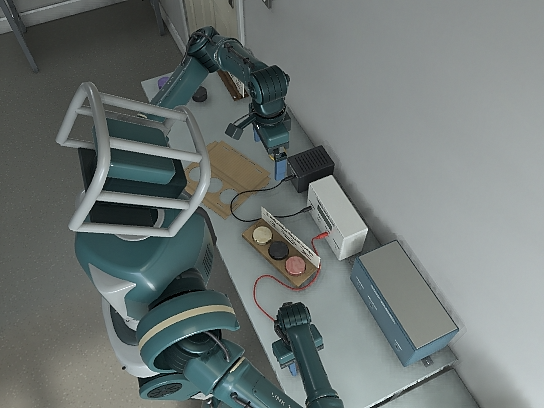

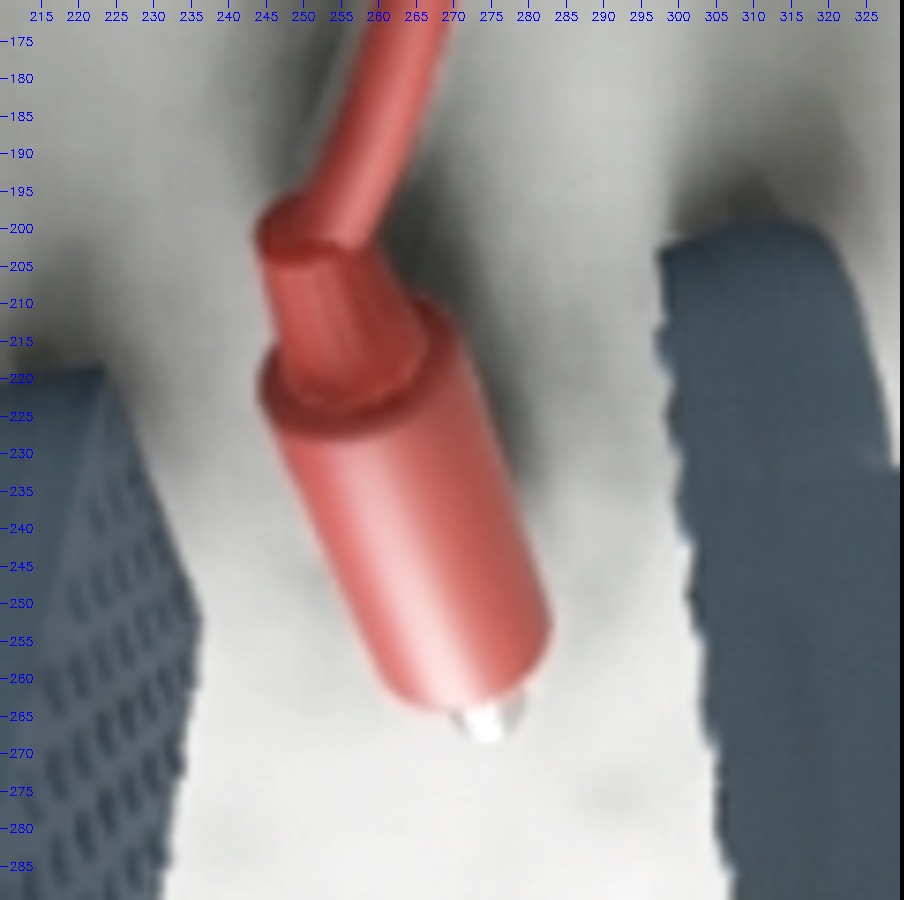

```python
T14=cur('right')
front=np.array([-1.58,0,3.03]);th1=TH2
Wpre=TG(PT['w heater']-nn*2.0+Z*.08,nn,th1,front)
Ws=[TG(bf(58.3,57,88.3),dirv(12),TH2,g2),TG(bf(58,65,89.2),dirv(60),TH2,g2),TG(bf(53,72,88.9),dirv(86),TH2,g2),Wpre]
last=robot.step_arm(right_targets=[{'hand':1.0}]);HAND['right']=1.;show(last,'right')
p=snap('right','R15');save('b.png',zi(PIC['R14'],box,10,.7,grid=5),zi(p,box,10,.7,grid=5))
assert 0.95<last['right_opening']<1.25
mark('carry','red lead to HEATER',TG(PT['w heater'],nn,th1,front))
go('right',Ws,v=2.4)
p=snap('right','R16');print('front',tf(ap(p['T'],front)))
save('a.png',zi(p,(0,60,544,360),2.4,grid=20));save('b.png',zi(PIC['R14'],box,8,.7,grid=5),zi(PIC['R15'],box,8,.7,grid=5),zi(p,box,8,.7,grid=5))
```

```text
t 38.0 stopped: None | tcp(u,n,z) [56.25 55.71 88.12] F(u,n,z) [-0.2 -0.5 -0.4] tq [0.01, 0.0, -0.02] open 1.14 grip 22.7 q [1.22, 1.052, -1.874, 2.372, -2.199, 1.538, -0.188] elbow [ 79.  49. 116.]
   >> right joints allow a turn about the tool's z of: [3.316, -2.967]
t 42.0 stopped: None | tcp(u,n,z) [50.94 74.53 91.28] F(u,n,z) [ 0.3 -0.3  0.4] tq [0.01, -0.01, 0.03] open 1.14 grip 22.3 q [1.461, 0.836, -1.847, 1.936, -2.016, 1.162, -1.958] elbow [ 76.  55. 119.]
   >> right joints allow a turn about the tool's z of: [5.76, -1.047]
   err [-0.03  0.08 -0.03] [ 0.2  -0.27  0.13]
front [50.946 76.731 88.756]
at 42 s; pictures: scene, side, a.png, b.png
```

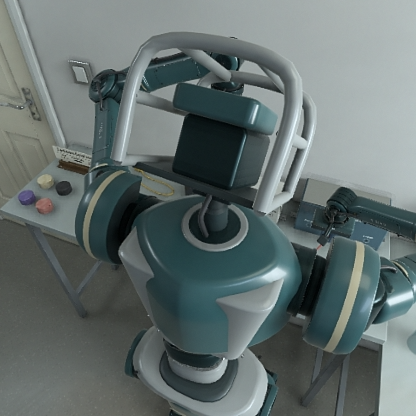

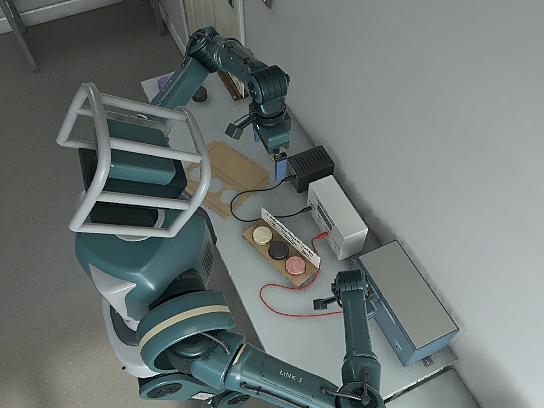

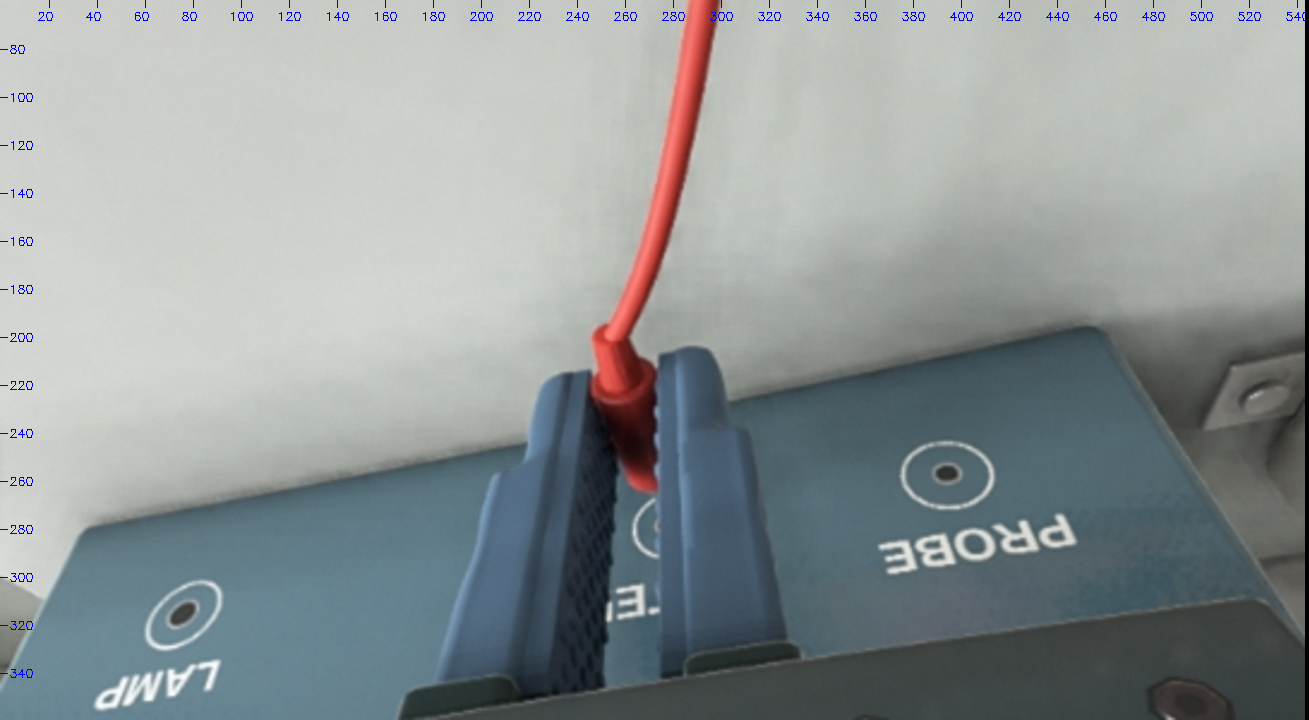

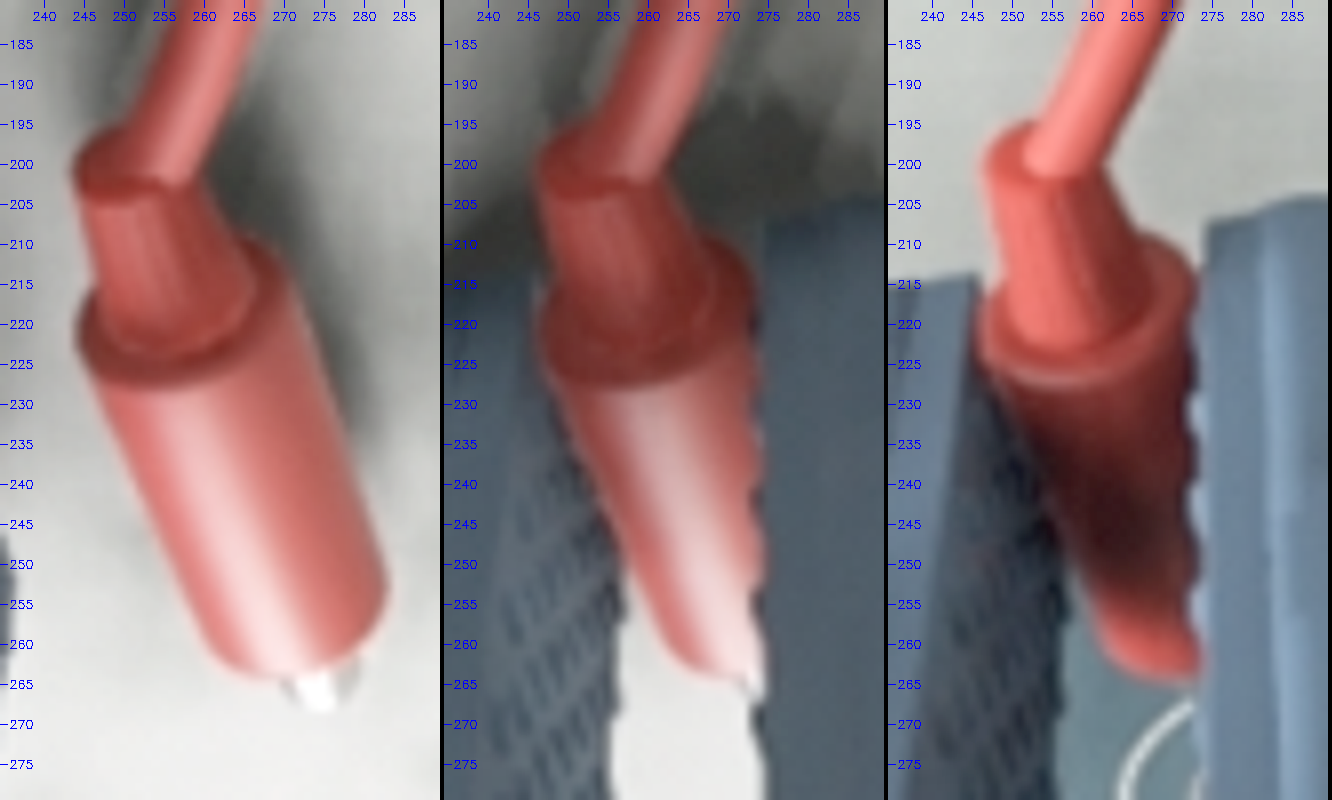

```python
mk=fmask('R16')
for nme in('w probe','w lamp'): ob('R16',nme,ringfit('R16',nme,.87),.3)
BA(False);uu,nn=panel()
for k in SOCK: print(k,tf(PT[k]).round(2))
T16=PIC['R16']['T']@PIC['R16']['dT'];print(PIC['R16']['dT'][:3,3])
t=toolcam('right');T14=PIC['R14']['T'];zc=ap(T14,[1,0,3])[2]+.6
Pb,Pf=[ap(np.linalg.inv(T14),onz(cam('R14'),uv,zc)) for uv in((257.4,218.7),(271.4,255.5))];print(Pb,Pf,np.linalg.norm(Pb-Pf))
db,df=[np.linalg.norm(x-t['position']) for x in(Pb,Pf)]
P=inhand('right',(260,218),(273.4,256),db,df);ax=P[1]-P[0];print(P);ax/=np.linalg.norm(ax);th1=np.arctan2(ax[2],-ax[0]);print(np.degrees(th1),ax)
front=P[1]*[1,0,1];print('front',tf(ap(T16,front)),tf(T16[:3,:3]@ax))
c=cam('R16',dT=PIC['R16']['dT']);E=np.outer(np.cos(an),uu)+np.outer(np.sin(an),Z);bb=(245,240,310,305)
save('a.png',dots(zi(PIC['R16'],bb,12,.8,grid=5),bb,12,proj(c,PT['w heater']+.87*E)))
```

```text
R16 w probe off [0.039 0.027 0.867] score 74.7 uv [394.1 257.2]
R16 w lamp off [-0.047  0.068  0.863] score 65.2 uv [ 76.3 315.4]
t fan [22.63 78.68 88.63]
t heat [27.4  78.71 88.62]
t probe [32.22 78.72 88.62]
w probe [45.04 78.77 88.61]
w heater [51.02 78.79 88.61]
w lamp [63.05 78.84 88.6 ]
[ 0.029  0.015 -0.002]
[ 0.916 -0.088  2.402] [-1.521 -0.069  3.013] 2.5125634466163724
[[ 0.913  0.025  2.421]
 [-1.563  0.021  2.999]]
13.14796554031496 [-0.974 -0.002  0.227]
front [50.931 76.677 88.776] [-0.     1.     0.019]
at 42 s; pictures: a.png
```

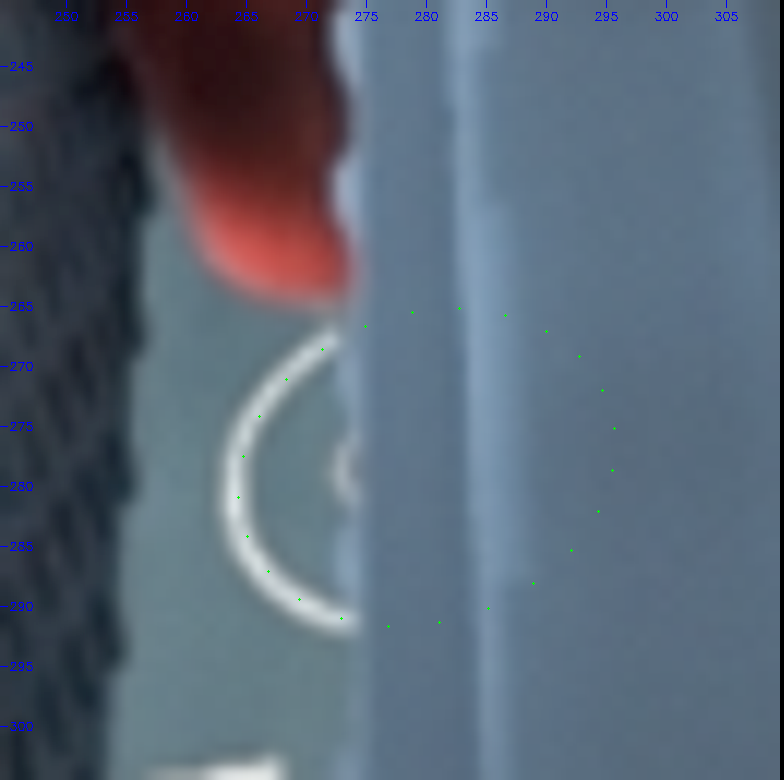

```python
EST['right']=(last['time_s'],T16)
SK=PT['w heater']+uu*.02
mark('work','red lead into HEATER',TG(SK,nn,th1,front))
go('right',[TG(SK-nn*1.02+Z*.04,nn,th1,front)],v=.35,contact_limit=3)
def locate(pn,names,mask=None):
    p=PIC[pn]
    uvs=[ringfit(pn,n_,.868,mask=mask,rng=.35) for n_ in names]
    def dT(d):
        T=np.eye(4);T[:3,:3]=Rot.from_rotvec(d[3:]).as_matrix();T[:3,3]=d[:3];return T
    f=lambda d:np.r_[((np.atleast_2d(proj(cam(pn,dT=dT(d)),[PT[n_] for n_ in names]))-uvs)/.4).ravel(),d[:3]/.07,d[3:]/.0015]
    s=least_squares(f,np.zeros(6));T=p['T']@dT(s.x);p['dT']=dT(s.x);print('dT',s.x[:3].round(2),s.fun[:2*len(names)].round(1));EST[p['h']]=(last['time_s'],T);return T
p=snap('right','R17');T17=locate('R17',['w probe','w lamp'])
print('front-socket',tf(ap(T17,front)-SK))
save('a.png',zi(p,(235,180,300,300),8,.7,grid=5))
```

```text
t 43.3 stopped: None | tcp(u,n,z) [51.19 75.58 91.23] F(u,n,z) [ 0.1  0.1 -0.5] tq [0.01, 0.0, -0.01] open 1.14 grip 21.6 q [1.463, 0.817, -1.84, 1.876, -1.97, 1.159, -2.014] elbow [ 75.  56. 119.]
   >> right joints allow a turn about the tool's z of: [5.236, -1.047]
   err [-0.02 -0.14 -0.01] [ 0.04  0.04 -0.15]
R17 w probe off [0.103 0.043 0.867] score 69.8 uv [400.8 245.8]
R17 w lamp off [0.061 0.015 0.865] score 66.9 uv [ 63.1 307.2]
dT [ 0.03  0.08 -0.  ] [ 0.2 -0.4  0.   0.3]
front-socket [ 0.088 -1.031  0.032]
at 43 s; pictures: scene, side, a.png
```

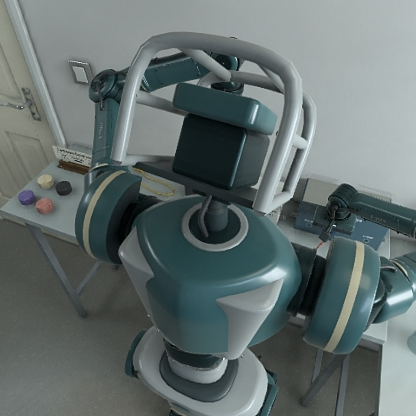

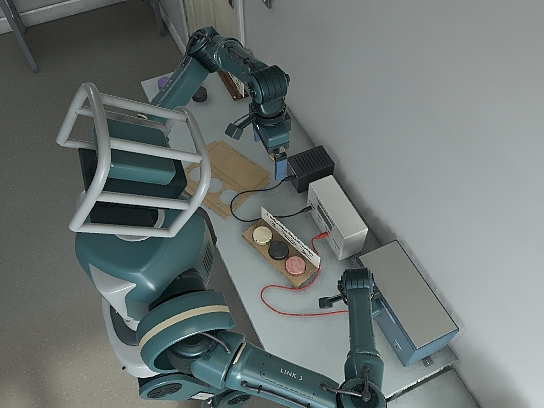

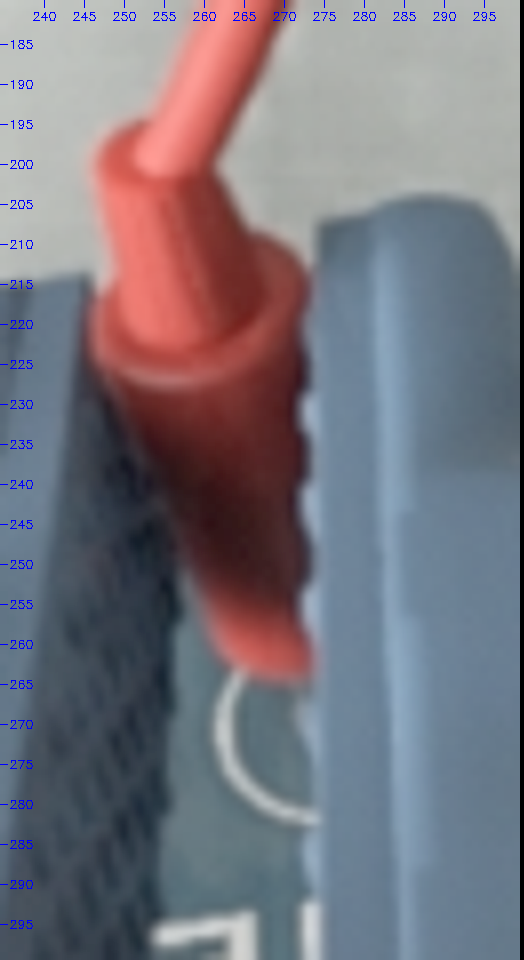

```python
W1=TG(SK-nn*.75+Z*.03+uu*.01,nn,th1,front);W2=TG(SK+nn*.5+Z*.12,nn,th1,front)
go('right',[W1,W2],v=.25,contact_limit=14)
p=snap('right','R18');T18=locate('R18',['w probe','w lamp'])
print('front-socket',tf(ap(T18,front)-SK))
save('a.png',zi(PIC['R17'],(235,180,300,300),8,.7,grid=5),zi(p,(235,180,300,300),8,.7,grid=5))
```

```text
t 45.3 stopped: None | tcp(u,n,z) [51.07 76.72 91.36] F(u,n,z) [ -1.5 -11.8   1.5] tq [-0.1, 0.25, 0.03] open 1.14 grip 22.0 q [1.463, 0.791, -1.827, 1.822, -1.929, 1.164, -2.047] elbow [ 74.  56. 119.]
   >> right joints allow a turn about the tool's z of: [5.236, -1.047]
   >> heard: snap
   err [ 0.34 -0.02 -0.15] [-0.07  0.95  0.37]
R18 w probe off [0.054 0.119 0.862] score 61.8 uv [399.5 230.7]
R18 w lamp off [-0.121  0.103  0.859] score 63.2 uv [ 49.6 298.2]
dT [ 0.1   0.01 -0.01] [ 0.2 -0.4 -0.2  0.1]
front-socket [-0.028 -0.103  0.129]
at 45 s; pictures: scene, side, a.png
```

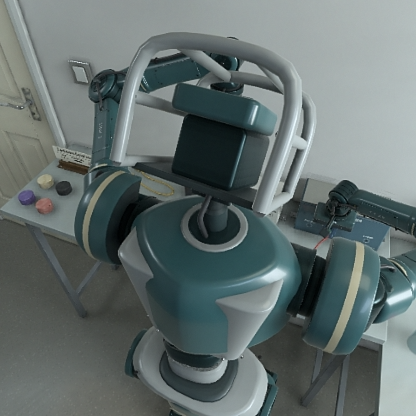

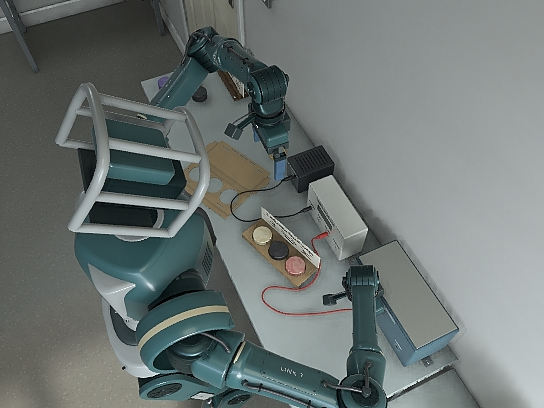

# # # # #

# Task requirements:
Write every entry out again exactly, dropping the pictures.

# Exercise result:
```python
T14=cur('right')
front=np.array([-1.58,0,3.03]);th1=TH2
Wpre=TG(PT['w heater']-nn*2.0+Z*.08,nn,th1,front)
Ws=[TG(bf(58.3,57,88.3),dirv(12),TH2,g2),TG(bf(58,65,89.2),dirv(60),TH2,g2),TG(bf(53,72,88.9),dirv(86),TH2,g2),Wpre]
last=robot.step_arm(right_targets=[{'hand':1.0}]);HAND['right']=1.;show(last,'right')
p=snap('right','R15');save('b.png',zi(PIC['R14'],box,10,.7,grid=5),zi(p,box,10,.7,grid=5))
assert 0.95<last['right_opening']<1.25
mark('carry','red lead to HEATER',TG(PT['w heater'],nn,th1,front))
go('right',Ws,v=2.4)
p=snap('right','R16');print('front',tf(ap(p['T'],front)))
save('a.png',zi(p,(0,60,544,360),2.4,grid=20));save('b.png',zi(PIC['R14'],box,8,.7,grid=5),zi(PIC['R15'],box,8,.7,grid=5),zi(p,box,8,.7,grid=5))
```

```text
t 38.0 stopped: None | tcp(u,n,z) [56.25 55.71 88.12] F(u,n,z) [-0.2 -0.5 -0.4] tq [0.01, 0.0, -0.02] open 1.14 grip 22.7 q [1.22, 1.052, -1.874, 2.372, -2.199, 1.538, -0.188] elbow [ 79.  49. 116.]
   >> right joints allow a turn about the tool's z of: [3.316, -2.967]
t 42.0 stopped: None | tcp(u,n,z) [50.94 74.53 91.28] F(u,n,z) [ 0.3 -0.3  0.4] tq [0.01, -0.01, 0.03] open 1.14 grip 22.3 q [1.461, 0.836, -1.847, 1.936, -2.016, 1.162, -1.958] elbow [ 76.  55. 119.]
   >> right joints allow a turn about the tool's z of: [5.76, -1.047]
   err [-0.03  0.08 -0.03] [ 0.2  -0.27  0.13]
front [50.946 76.731 88.756]
at 42 s; pictures: scene, side, a.png, b.png
```





```python
mk=fmask('R16')
for nme in('w probe','w lamp'): ob('R16',nme,ringfit('R16',nme,.87),.3)
BA(False);uu,nn=panel()
for k in SOCK: print(k,tf(PT[k]).round(2))
T16=PIC['R16']['T']@PIC['R16']['dT'];print(PIC['R16']['dT'][:3,3])
t=toolcam('right');T14=PIC['R14']['T'];zc=ap(T14,[1,0,3])[2]+.6
Pb,Pf=[ap(np.linalg.inv(T14),onz(cam('R14'),uv,zc)) for uv in((257.4,218.7),(271.4,255.5))];print(Pb,Pf,np.linalg.norm(Pb-Pf))
db,df=[np.linalg.norm(x-t['position']) for x in(Pb,Pf)]
P=inhand('right',(260,218),(273.4,256),db,df);ax=P[1]-P[0];print(P);ax/=np.linalg.norm(ax);th1=np.arctan2(ax[2],-ax[0]);print(np.degrees(th1),ax)
front=P[1]*[1,0,1];print('front',tf(ap(T16,front)),tf(T16[:3,:3]@ax))
c=cam('R16',dT=PIC['R16']['dT']);E=np.outer(np.cos(an),uu)+np.outer(np.sin(an),Z);bb=(245,240,310,305)
save('a.png',dots(zi(PIC['R16'],bb,12,.8,grid=5),bb,12,proj(c,PT['w heater']+.87*E)))
```

```text
R16 w probe off [0.039 0.027 0.867] score 74.7 uv [394.1 257.2]
R16 w lamp off [-0.047  0.068  0.863] score 65.2 uv [ 76.3 315.4]
t fan [22.63 78.68 88.63]
t heat [27.4  78.71 88.62]
t probe [32.22 78.72 88.62]
w probe [45.04 78.77 88.61]
w heater [51.02 78.79 88.61]
w lamp [63.05 78.84 88.6 ]
[ 0.029  0.015 -0.002]
[ 0.916 -0.088  2.402] [-1.521 -0.069  3.013] 2.5125634466163724
[[ 0.913  0.025  2.421]
 [-1.563  0.021  2.999]]
13.14796554031496 [-0.974 -0.002  0.227]
front [50.931 76.677 88.776] [-0.     1.     0.019]
at 42 s; pictures: a.png
```


```python
EST['right']=(last['time_s'],T16)
SK=PT['w heater']+uu*.02
mark('work','red lead into HEATER',TG(SK,nn,th1,front))
go('right',[TG(SK-nn*1.02+Z*.04,nn,th1,front)],v=.35,contact_limit=3)
def locate(pn,names,mask=None):
    p=PIC[pn]
    uvs=[ringfit(pn,n_,.868,mask=mask,rng=.35) for n_ in names]
    def dT(d):
        T=np.eye(4);T[:3,:3]=Rot.from_rotvec(d[3:]).as_matrix();T[:3,3]=d[:3];return T
    f=lambda d:np.r_[((np.atleast_2d(proj(cam(pn,dT=dT(d)),[PT[n_] for n_ in names]))-uvs)/.4).ravel(),d[:3]/.07,d[3:]/.0015]
    s=least_squares(f,np.zeros(6));T=p['T']@dT(s.x);p['dT']=dT(s.x);print('dT',s.x[:3].round(2),s.fun[:2*len(names)].round(1));EST[p['h']]=(last['time_s'],T);return T
p=snap('right','R17');T17=locate('R17',['w probe','w lamp'])
print('front-socket',tf(ap(T17,front)-SK))
save('a.png',zi(p,(235,180,300,300),8,.7,grid=5))
```

```text
t 43.3 stopped: None | tcp(u,n,z) [51.19 75.58 91.23] F(u,n,z) [ 0.1  0.1 -0.5] tq [0.01, 0.0, -0.01] open 1.14 grip 21.6 q [1.463, 0.817, -1.84, 1.876, -1.97, 1.159, -2.014] elbow [ 75.  56. 119.]
   >> right joints allow a turn about the tool's z of: [5.236, -1.047]
   err [-0.02 -0.14 -0.01] [ 0.04  0.04 -0.15]
R17 w probe off [0.103 0.043 0.867] score 69.8 uv [400.8 245.8]
R17 w lamp off [0.061 0.015 0.865] score 66.9 uv [ 63.1 307.2]
dT [ 0.03  0.08 -0.  ] [ 0.2 -0.4  0.   0.3]
front-socket [ 0.088 -1.031  0.032]
at 43 s; pictures: scene, side, a.png
```




```python
W1=TG(SK-nn*.75+Z*.03+uu*.01,nn,th1,front);W2=TG(SK+nn*.5+Z*.12,nn,th1,front)
go('right',[W1,W2],v=.25,contact_limit=14)
p=snap('right','R18');T18=locate('R18',['w probe','w lamp'])
print('front-socket',tf(ap(T18,front)-SK))
save('a.png',zi(PIC['R17'],(235,180,300,300),8,.7,grid=5),zi(p,(235,180,300,300),8,.7,grid=5))
```

```text
t 45.3 stopped: None | tcp(u,n,z) [51.07 76.72 91.36] F(u,n,z) [ -1.5 -11.8   1.5] tq [-0.1, 0.25, 0.03] open 1.14 grip 22.0 q [1.463, 0.791, -1.827, 1.822, -1.929, 1.164, -2.047] elbow [ 74.  56. 119.]
   >> right joints allow a turn about the tool's z of: [5.236, -1.047]
   >> heard: snap
   err [ 0.34 -0.02 -0.15] [-0.07  0.95  0.37]
R18 w probe off [0.054 0.119 0.862] score 61.8 uv [399.5 230.7]
R18 w lamp off [-0.121  0.103  0.859] score 63.2 uv [ 49.6 298.2]
dT [ 0.1   0.01 -0.01] [ 0.2 -0.4 -0.2  0.1]
front-socket [-0.028 -0.103  0.129]
at 45 s; pictures: scene, side, a.png
```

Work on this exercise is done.